If you look at how the race is shaping up, it’s hard to see how Trump or Carson fall anytime soon. The early primaries are key, both in terms of fundraising and momentum, and Trump and Carson are well-positioned. In Iowa, New Hampshireand South Carolina, Trump and Carson are dominating. Both, moreover, are appealing to conservatives in every corner of the country, from Massachusetts toNevada to Arizona to Florida. They’re not regional candidates, in other words – they can win everywhere.
These numbers ought to terrify the Republican establishment. If either Trump or Carson become the nominee, the GOP will lose in a landslide. The conservative base is comfortable nominating political neophytes for president, but the rest of the country is not. Once the nation sees how breathtakingly ignorant Carson and Trump are in comparison to a Clinton or a Sanders, both of whom have actual political experience, the choice will be obvious.
There are, however, serious conservatives who despise Trump but see a silver lining in his nomination. In July, Bruce Bartlett penned an essay for Politico in which he argued that a massive loss by Trump in a general election would, ultimately, be a good thing for the GOP. Bartlett writes:
The Republican establishment foresees a defeat of Barry Goldwater proportions in the unlikely event Trump wins the Republican presidential nomination. As Trump’s lead in the polls grows, so too does their panic. Yet, for moderate Republicans, a Trump nomination is not something to be feared but welcomed. It is only after a landslide loss by Trump that the GOP can win the White House again. Trump’s nomination would give what’s left of the sane wing of the GOP a chance to reassert control in the wake of his inevitable defeat, because it would prove beyond doubt that the existing conservative coalition cannot win the presidency. A historic thrashing of the know-nothings would verify that compromise and reform are essential to recapture the White House and attract new voters, such as Latinos, who are now alienated from the Republican Party.
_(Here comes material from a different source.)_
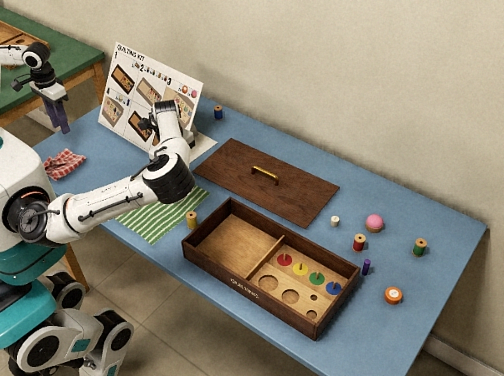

I understand Bartlett’s logic, but this borders on wishful thinking. This isn’t 1964, the year Goldwater ran for president. We live in a new political reality, with a completely different information infrastructure. Conservatives, far more than liberals, live in an echo chamber. As Bartlett acknowledges, the “nutty ideas” animating the Republican base have become “staples of Fox News programming, which is the primary source of information for most conservatives.”
No matter what happens in the general election, then, conservatives will find a way to collectively avoid the truth – and Fox News and right wing talk radio will gladly help them.
But let’s indulge Bartlett’s hypothesis. Say Donald Trump wins the nomination and then loses badly to the Democratic nominee. Conservative Republicans can interpret this loss in two ways. On the one hand, they can say, as Bartlett hopes, that Trump lost because he’s too extreme, too unhinged in his views on immigration and women and practically everything else. On the other hand, they can say that Trump lost because he wasn’t extreme enough, because he didn’t double down on whatever they think conservatism is. You can hear the refrain now: Trump used to be pro-choice. He’s anti-trade. He endorsed single-payer health care. He’s not Christian enough.